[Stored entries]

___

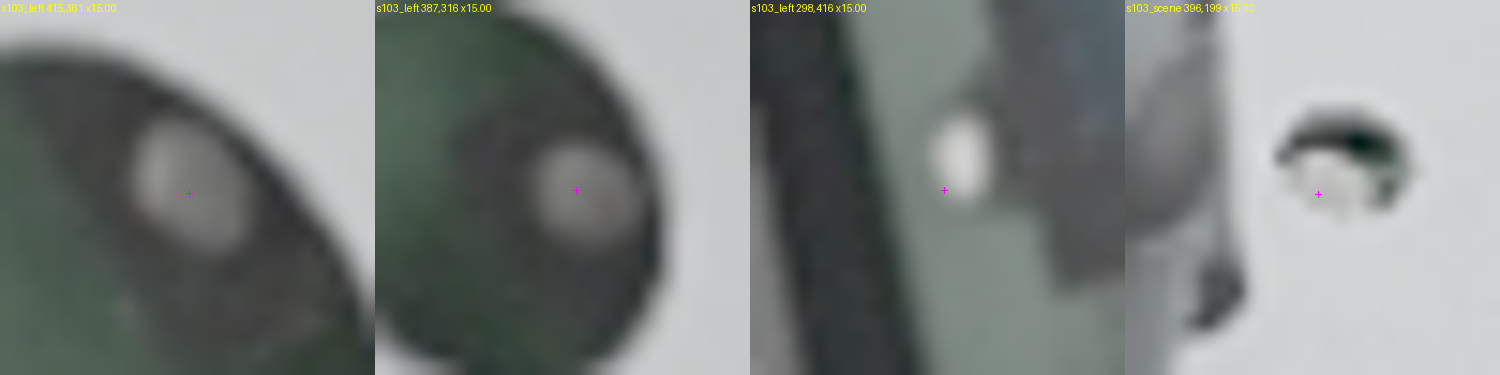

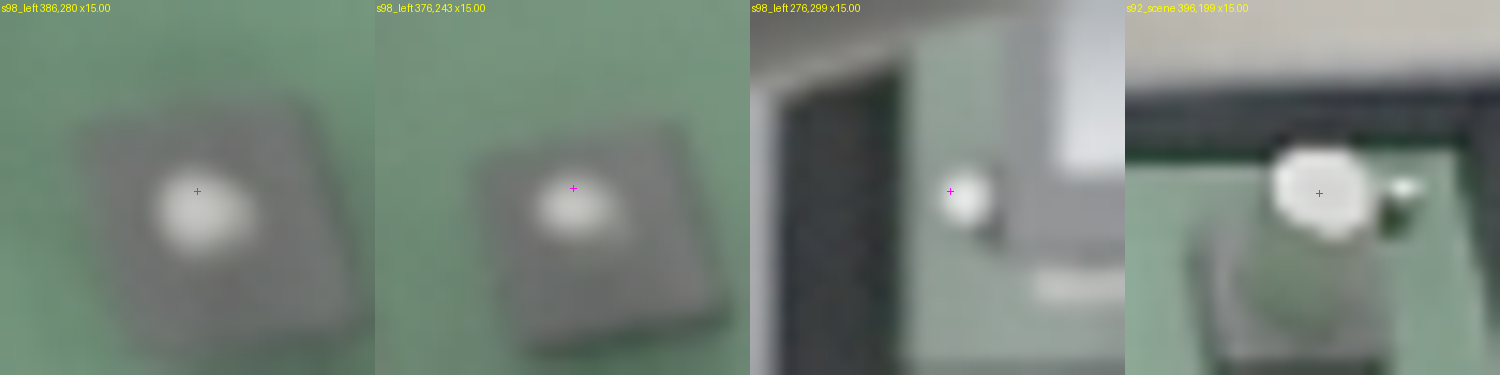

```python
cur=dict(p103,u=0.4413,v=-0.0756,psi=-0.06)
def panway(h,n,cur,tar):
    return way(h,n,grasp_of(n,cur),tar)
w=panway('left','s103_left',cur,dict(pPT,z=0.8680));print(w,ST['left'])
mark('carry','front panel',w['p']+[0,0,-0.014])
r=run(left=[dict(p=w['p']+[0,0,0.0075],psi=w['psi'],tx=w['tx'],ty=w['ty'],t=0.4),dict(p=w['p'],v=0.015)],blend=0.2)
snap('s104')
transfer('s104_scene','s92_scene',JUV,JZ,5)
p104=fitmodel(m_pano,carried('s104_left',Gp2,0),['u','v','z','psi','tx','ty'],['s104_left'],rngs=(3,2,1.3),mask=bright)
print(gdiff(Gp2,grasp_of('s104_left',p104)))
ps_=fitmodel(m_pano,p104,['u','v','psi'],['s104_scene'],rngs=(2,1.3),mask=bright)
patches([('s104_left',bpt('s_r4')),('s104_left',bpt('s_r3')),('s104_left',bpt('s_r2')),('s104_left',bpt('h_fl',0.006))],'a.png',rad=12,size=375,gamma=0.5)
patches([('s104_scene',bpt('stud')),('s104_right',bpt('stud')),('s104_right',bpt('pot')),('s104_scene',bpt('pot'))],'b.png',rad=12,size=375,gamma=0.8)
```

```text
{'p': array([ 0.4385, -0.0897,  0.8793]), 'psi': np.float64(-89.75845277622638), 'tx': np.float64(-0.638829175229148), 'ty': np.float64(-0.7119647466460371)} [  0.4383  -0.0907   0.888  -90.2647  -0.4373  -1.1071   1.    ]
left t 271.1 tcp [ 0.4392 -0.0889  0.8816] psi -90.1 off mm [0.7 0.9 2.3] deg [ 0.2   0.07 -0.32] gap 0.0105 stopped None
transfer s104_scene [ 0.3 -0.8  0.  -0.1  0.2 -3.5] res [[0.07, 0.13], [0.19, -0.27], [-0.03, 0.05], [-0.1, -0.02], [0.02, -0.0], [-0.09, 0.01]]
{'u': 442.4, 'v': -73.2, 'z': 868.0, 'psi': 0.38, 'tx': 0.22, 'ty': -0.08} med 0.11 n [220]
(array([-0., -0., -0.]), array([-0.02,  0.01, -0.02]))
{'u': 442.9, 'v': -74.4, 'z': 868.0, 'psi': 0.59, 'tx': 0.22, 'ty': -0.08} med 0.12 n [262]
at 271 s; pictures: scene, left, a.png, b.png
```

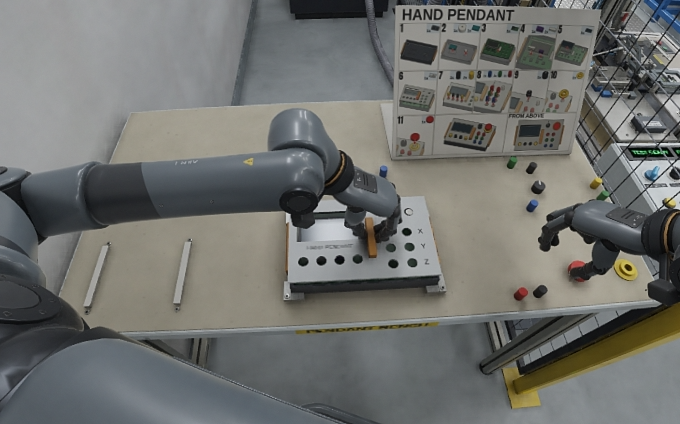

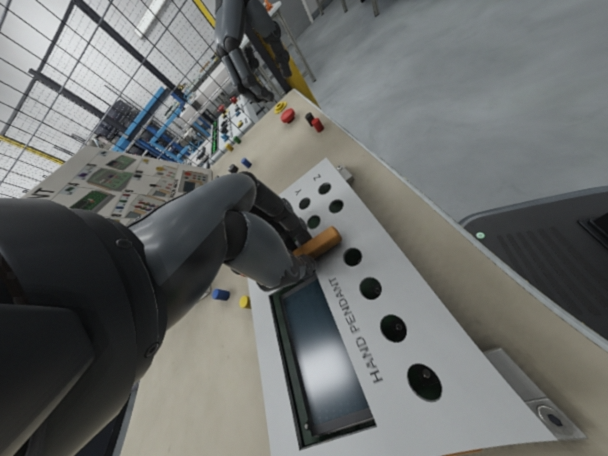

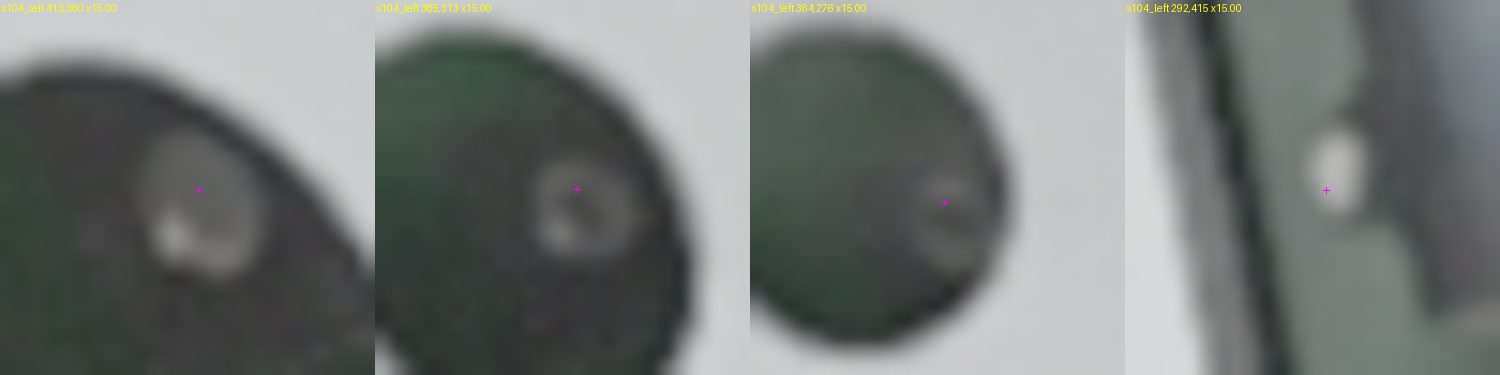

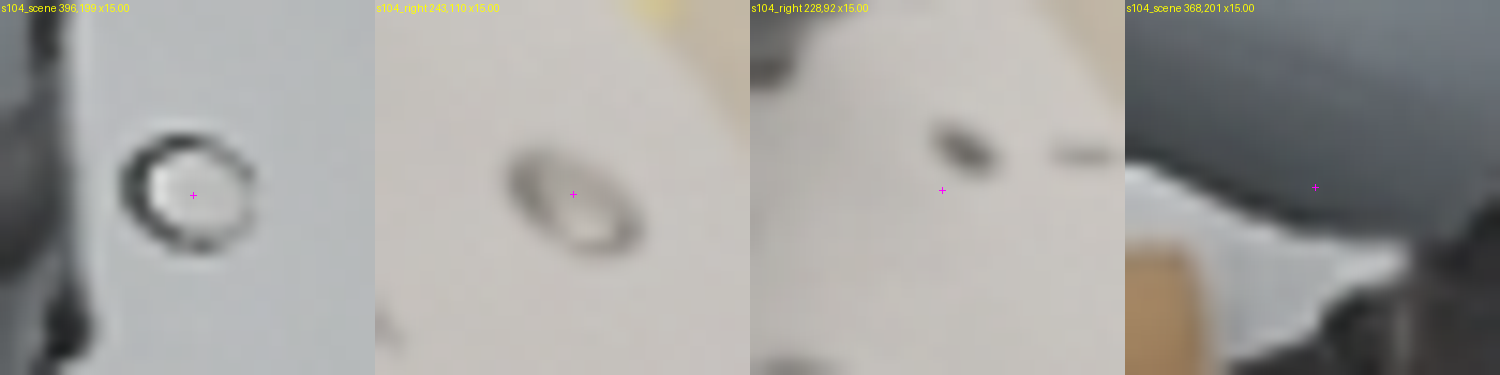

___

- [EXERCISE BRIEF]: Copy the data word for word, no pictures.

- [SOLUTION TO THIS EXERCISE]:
```python
cur=dict(p103,u=0.4413,v=-0.0756,psi=-0.06)
def panway(h,n,cur,tar):
    return way(h,n,grasp_of(n,cur),tar)
w=panway('left','s103_left',cur,dict(pPT,z=0.8680));print(w,ST['left'])
mark('carry','front panel',w['p']+[0,0,-0.014])
r=run(left=[dict(p=w['p']+[0,0,0.0075],psi=w['psi'],tx=w['tx'],ty=w['ty'],t=0.4),dict(p=w['p'],v=0.015)],blend=0.2)
snap('s104')
transfer('s104_scene','s92_scene',JUV,JZ,5)
p104=fitmodel(m_pano,carried('s104_left',Gp2,0),['u','v','z','psi','tx','ty'],['s104_left'],rngs=(3,2,1.3),mask=bright)
print(gdiff(Gp2,grasp_of('s104_left',p104)))
ps_=fitmodel(m_pano,p104,['u','v','psi'],['s104_scene'],rngs=(2,1.3),mask=bright)
patches([('s104_left',bpt('s_r4')),('s104_left',bpt('s_r3')),('s104_left',bpt('s_r2')),('s104_left',bpt('h_fl',0.006))],'a.png',rad=12,size=375,gamma=0.5)
patches([('s104_scene',bpt('stud')),('s104_right',bpt('stud')),('s104_right',bpt('pot')),('s104_scene',bpt('pot'))],'b.png',rad=12,size=375,gamma=0.8)
```

```text
{'p': array([ 0.4385, -0.0897,  0.8793]), 'psi': np.float64(-89.75845277622638), 'tx': np.float64(-0.638829175229148), 'ty': np.float64(-0.7119647466460371)} [  0.4383  -0.0907   0.888  -90.2647  -0.4373  -1.1071   1.    ]
left t 271.1 tcp [ 0.4392 -0.0889  0.8816] psi -90.1 off mm [0.7 0.9 2.3] deg [ 0.2   0.07 -0.32] gap 0.0105 stopped None
transfer s104_scene [ 0.3 -0.8  0.  -0.1  0.2 -3.5] res [[0.07, 0.13], [0.19, -0.27], [-0.03, 0.05], [-0.1, -0.02], [0.02, -0.0], [-0.09, 0.01]]
{'u': 442.4, 'v': -73.2, 'z': 868.0, 'psi': 0.38, 'tx': 0.22, 'ty': -0.08} med 0.11 n [220]
(array([-0., -0., -0.]), array([-0.02,  0.01, -0.02]))
{'u': 442.9, 'v': -74.4, 'z': 868.0, 'psi': 0.59, 'tx': 0.22, 'ty': -0.08} med 0.12 n [262]
at 271 s; pictures: scene, left, a.png, b.png
```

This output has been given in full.